One thing involved in this authoritative method was a frank appeal to the
conscience of men. So completely had the scribes substituted memory of
tradition for appeal to the simple sense of right, that they were utterly
dazed when Jesus undertook to settle questions of Sabbath observance and
ceremonial cleanliness by asking his hearers to use their religious common
sense, and consider whether a man is not much better than a sheep, or
whether a man is not defiled rather by what comes out of his mouth than by
what enters into it (Matt. xii. 12; Mark vii. 15). Jesus was for his
generation the great discoverer of the conscience, and for all time the
champion of its dignity against finespun theory and traditional practice.

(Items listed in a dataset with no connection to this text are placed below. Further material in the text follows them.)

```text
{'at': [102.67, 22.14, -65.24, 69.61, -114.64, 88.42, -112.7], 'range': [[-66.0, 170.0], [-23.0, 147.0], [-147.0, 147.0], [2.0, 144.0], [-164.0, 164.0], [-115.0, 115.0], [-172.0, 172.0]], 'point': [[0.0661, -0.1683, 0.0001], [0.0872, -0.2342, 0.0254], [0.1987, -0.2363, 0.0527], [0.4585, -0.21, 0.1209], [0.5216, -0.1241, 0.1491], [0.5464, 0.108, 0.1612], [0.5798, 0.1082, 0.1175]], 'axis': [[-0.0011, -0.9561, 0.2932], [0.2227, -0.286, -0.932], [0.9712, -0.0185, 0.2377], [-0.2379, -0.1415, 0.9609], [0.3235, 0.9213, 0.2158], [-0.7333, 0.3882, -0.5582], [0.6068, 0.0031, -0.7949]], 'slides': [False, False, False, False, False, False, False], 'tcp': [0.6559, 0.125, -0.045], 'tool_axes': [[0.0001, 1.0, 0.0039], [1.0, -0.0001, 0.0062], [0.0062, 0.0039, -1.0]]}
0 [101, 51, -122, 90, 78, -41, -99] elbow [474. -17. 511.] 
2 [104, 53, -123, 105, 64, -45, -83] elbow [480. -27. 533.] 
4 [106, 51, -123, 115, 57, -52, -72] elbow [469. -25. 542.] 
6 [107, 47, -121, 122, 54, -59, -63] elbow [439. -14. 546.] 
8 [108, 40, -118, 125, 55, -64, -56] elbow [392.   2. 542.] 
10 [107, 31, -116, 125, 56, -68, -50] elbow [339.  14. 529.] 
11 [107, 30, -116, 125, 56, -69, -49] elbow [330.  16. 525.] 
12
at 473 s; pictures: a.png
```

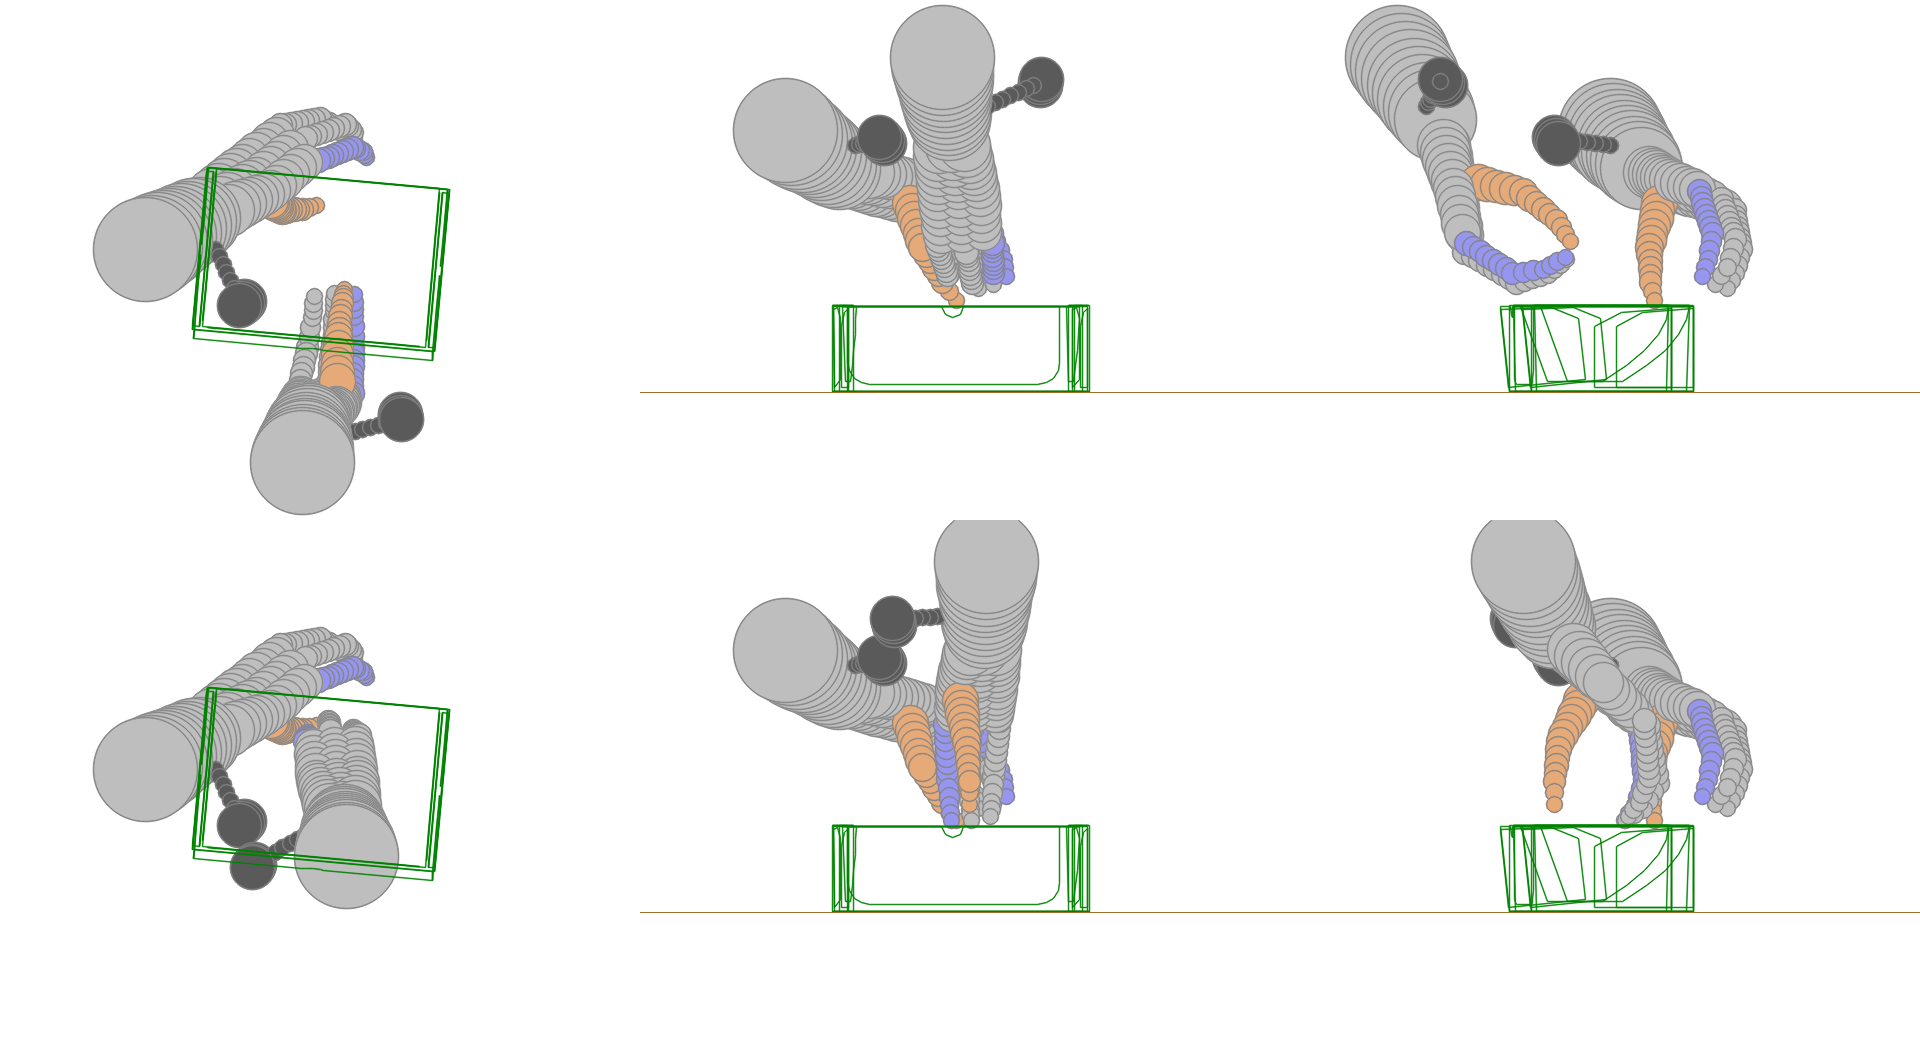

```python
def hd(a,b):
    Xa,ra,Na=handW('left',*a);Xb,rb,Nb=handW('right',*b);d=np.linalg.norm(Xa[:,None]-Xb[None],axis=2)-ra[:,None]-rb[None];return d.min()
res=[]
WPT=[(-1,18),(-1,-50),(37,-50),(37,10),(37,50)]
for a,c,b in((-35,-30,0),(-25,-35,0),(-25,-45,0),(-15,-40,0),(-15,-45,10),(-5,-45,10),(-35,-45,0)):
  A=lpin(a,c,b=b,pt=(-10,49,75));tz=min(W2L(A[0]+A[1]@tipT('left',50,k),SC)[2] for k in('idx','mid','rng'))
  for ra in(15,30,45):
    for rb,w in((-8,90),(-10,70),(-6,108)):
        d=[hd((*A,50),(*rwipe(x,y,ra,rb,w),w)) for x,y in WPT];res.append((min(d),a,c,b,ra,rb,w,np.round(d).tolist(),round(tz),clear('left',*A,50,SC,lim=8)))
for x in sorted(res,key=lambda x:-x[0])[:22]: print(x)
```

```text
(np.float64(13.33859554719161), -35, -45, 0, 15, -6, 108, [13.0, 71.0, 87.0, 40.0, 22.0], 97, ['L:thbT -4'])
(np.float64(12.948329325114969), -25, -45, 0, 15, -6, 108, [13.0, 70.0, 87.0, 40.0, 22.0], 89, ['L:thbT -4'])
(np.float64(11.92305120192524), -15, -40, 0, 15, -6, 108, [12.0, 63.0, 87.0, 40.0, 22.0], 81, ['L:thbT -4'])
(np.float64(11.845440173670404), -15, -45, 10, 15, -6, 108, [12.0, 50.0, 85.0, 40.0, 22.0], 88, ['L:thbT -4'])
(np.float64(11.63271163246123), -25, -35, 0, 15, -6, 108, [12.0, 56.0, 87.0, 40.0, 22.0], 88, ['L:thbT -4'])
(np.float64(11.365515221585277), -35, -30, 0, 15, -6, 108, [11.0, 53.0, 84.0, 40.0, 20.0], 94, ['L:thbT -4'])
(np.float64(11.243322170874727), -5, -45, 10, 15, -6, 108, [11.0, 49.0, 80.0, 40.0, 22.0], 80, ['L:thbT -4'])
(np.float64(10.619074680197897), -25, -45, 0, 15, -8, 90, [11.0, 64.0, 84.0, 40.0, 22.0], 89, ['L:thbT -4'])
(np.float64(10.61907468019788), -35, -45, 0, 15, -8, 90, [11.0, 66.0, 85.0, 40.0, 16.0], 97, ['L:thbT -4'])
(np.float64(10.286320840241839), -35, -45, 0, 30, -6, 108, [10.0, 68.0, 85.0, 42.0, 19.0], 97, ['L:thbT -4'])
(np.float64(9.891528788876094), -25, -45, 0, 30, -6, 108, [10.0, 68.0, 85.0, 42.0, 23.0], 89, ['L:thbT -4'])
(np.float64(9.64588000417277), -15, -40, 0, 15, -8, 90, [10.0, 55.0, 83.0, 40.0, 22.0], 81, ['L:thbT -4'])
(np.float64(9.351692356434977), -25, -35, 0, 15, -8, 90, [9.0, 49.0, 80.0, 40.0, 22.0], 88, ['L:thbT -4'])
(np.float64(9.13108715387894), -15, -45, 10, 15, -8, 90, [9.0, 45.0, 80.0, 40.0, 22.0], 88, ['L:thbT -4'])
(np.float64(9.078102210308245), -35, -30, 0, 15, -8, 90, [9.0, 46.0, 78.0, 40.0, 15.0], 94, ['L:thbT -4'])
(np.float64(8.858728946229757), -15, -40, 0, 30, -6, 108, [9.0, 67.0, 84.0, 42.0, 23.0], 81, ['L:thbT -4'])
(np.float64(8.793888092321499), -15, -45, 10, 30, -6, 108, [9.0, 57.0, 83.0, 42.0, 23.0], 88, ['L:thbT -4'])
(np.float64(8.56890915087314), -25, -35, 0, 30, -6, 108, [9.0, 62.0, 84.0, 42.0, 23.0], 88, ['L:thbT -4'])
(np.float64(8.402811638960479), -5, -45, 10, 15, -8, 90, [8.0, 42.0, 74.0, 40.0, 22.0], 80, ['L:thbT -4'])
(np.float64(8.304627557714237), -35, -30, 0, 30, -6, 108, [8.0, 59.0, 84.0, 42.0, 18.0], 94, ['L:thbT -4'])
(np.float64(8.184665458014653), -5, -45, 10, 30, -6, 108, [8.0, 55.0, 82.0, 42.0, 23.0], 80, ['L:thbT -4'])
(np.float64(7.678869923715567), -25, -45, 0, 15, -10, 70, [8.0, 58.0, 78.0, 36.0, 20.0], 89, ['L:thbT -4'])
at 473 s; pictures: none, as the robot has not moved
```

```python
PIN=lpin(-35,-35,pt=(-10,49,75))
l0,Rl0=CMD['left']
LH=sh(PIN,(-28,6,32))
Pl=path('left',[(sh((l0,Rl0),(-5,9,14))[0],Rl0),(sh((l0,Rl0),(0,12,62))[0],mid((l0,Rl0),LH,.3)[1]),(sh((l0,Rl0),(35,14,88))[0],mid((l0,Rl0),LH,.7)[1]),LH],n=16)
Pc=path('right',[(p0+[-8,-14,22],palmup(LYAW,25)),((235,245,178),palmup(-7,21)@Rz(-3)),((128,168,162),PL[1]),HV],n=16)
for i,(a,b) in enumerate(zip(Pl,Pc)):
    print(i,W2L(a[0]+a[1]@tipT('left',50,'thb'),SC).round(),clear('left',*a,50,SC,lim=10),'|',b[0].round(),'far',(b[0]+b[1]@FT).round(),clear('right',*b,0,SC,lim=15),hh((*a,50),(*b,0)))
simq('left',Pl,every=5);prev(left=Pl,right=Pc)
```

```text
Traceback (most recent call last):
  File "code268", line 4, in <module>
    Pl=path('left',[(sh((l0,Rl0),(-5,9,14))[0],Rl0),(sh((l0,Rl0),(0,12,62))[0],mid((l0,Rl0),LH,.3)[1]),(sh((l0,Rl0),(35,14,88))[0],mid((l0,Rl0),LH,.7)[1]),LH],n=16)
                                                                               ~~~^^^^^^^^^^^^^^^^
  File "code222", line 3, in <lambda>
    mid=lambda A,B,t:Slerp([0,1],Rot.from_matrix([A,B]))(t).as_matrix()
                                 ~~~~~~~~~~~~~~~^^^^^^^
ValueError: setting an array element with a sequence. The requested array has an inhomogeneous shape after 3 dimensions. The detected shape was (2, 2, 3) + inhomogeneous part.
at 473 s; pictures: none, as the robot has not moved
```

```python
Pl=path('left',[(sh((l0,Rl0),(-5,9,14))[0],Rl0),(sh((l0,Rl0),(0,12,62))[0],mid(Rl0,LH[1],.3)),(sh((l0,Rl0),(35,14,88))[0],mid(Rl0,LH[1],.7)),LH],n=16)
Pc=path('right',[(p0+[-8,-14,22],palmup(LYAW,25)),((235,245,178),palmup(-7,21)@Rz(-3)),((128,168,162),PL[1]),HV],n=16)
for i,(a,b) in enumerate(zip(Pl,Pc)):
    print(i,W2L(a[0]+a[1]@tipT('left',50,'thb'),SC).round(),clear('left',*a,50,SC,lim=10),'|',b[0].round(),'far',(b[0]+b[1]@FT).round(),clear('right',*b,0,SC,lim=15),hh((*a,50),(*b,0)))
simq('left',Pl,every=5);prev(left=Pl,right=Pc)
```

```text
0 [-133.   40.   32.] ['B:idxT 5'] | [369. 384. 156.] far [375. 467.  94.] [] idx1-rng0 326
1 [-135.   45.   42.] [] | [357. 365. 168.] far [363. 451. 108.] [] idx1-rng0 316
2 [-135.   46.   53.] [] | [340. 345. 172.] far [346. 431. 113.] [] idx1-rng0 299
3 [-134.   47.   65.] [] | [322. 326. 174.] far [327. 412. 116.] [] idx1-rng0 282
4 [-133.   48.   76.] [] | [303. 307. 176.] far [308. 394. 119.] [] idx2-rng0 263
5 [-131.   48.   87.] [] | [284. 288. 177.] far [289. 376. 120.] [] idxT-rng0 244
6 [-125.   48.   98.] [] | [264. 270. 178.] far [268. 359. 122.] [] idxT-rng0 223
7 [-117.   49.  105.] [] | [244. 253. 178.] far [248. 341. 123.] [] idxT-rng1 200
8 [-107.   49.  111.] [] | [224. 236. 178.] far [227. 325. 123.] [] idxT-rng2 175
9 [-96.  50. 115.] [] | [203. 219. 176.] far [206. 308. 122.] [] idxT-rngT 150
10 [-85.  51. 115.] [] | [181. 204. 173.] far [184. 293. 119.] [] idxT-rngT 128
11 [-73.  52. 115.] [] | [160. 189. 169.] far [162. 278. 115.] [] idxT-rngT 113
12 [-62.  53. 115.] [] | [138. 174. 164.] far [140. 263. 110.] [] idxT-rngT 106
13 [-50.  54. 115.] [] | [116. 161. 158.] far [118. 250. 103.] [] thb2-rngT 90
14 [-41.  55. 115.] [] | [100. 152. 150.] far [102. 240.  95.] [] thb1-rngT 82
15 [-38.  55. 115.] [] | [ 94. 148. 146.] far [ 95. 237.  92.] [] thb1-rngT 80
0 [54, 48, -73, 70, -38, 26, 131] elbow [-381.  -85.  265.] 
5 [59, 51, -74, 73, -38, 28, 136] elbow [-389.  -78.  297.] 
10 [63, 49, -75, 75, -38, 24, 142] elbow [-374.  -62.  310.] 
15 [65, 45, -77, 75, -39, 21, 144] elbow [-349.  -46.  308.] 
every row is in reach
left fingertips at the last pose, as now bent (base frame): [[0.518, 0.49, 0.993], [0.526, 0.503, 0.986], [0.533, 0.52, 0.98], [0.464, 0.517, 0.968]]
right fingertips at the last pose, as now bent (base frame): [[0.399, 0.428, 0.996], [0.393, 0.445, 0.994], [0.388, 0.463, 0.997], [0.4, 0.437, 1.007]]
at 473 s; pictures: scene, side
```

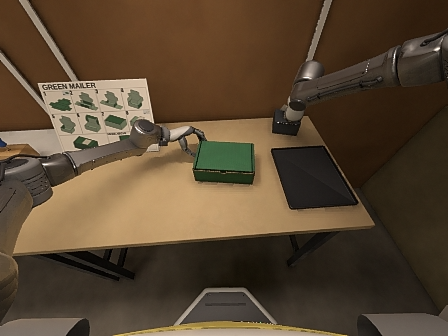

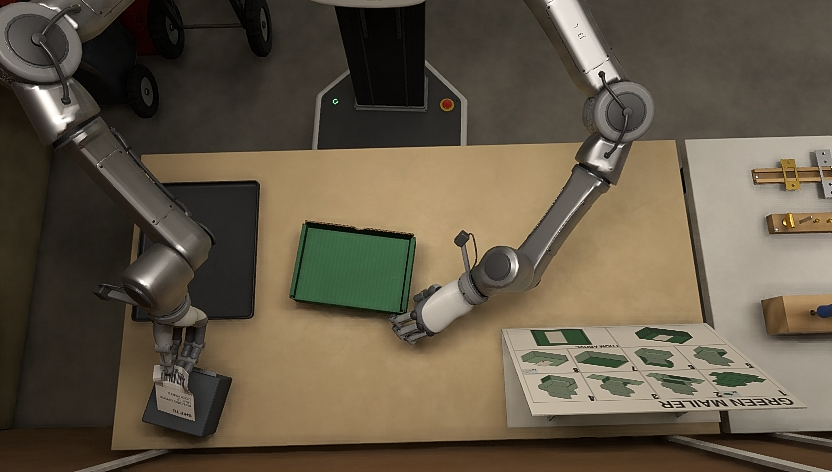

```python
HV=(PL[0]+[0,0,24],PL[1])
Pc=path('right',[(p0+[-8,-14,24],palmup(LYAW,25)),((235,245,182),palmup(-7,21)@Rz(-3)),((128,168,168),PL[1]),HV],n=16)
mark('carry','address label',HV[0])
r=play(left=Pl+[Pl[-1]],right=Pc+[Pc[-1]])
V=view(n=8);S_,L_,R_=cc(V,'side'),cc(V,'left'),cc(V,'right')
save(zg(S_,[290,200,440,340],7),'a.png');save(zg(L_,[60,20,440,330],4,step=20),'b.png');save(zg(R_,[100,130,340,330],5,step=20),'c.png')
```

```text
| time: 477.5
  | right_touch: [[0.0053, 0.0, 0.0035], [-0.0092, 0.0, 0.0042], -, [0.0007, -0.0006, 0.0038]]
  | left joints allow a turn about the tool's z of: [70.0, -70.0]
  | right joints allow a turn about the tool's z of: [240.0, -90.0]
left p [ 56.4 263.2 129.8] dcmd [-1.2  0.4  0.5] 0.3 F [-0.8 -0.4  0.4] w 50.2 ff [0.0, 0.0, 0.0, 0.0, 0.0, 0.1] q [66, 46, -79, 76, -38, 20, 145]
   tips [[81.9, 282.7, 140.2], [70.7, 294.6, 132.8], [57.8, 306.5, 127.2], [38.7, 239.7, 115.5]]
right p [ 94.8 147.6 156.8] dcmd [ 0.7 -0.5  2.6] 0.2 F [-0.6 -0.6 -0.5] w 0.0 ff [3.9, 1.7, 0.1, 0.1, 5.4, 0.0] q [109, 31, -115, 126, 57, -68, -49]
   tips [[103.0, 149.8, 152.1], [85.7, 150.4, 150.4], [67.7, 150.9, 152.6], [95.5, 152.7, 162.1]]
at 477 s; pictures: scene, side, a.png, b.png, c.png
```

All his teaching has this quality in greater or less degree. It appears
when by means of the parable of the Good Samaritan he makes the lawyer
answer his own question (Luke x. 25-37), when he bids the multitude in
Jerusalem "judge not according to the appearance, but judge righteous
judgment" (John vii. 24), when he asks his inquisitors in the temple whose
image and superscription the coin they used in common business bears (Mark
xii. 16). His whole work in Galilee was proof of his confidence that in
earnest souls the conscience would be his ally, and that he could impress
himself on them far more indelibly than any sign from heaven could enforce
his claim.
232. Jesus was not only independent of the traditions of the scribes, he
was also very free at times with the letter of the Old Testament. When by
a word he "made all meats clean" (Mark vii. 19), he set himself against
the permanent validity of the Levitical ritual. When the Pharisees pleaded
Moses for their authority in the matter of divorce, Jesus referred them
back of Moses to the original constitution of mankind (Matt. xix. 3-9).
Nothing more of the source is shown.